Investment suitability must be determined individually for each investor, and the financial instruments described herein may not be suitable for all investors. The products described herein should generally be held to maturity as early sales could result in lower than anticipated returns. This information is not intended to provide and should not be relied upon as providing accounting, legal, regulatory or tax advice. Investors should consult with their own advisors as to these matters.
This material is not a product of Credit Suisse Research Departments. Financial Products may involve a high degree of risk, and may be appropriate investments only for sophisticated investors who are capable of understanding and assuming the risks involved. Credit Suisse and its affiliates may have positions (long or short), effect transactions or make markets in securities or financial instruments mentioned herein (or options with respect thereto), or provide advice or loans to, or participate in the underwriting or restructuring of the obligations, issuers of the stocks comprising the applicable index, indices or fund mentioned herein. Credit Suisse is a member of FINRA, NYSE and SIPC. Clients should contact their salespersons at, and execute transactions through, a Credit Suisse entity qualified in their home jurisdiction unless governing law permits otherwise.
This document is a summary of the terms of the securities and factors that you should consider before deciding to invest in the securities. Credit Suisse has filed a registration statement (including pricing supplement, underlying supplement, product supplement, prospectus supplement and prospectus) with the Securities and Exchange Commission, or SEC, for the offering to which this offering summary relates. Before you invest, you should read this summary together with the Preliminary Pricing Supplement dated January 23, 2014, Underlying Supplement dated July 29, 2013, Product Supplement No. U-I dated March 23, 2012, Prospectus Supplement dated March 23, 2012 and Prospectus dated March 23, 2012, to understand fully the terms of the securities and other considerations that are important in making a decision about investing in the securities.
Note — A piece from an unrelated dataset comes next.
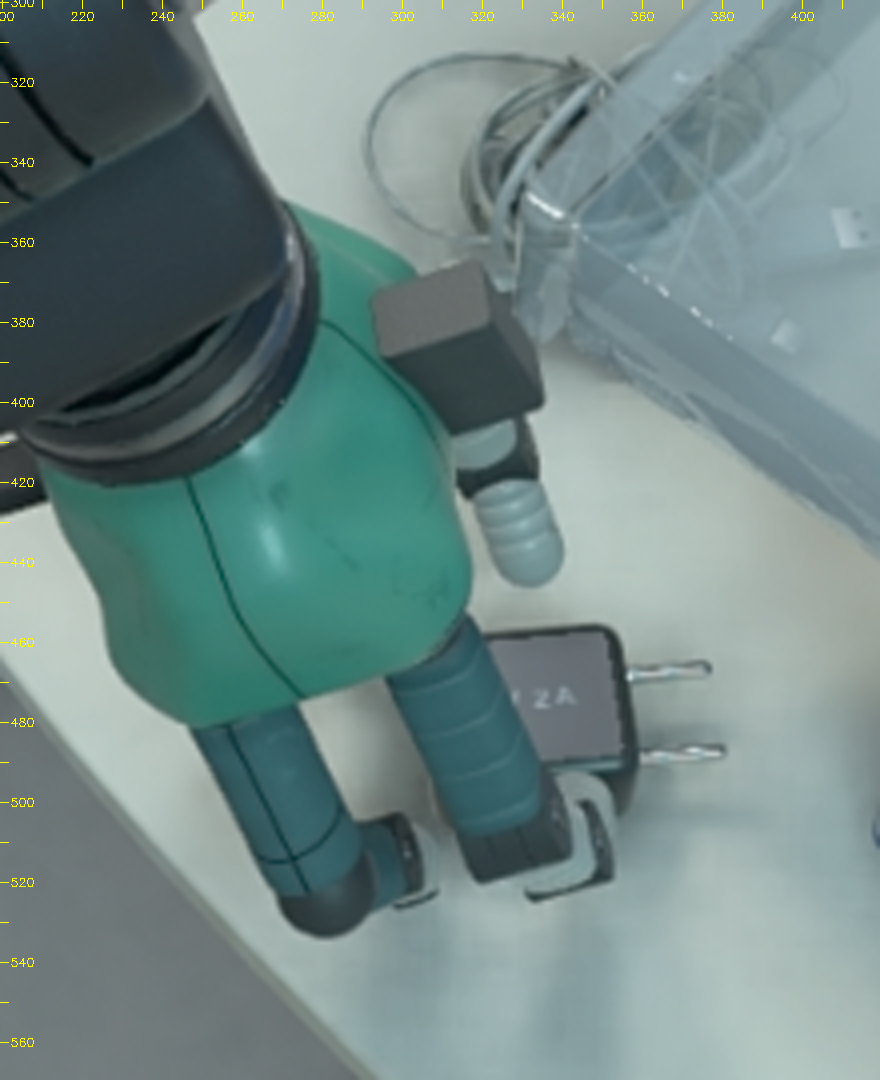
You may get these documents without cost by visiting EDGAR on the SEC Web site at www.sec.gov. Alternatively, Credit Suisse, any agent or any dealer participating in this offering will arrange to send you the pricing supplement, underlying supplement, product supplement, prospectus supplement and prospectus if you so request by calling toll-free 1-(800)-221-1037.
You may access the pricing supplement related to
the offering summarized herein on the SEC website at:
http://www.sec.gov/Archives/edgar/data/1053092/000095010314000425/dp43331_424b2-t293.htm
You may access the underlying supplement, product supplement, prospectus supplement and prospectus on the SEC website at www.sec.gov or by clicking on the hyperlinks to each of the respective documents incorporated by reference in the pricing supplement.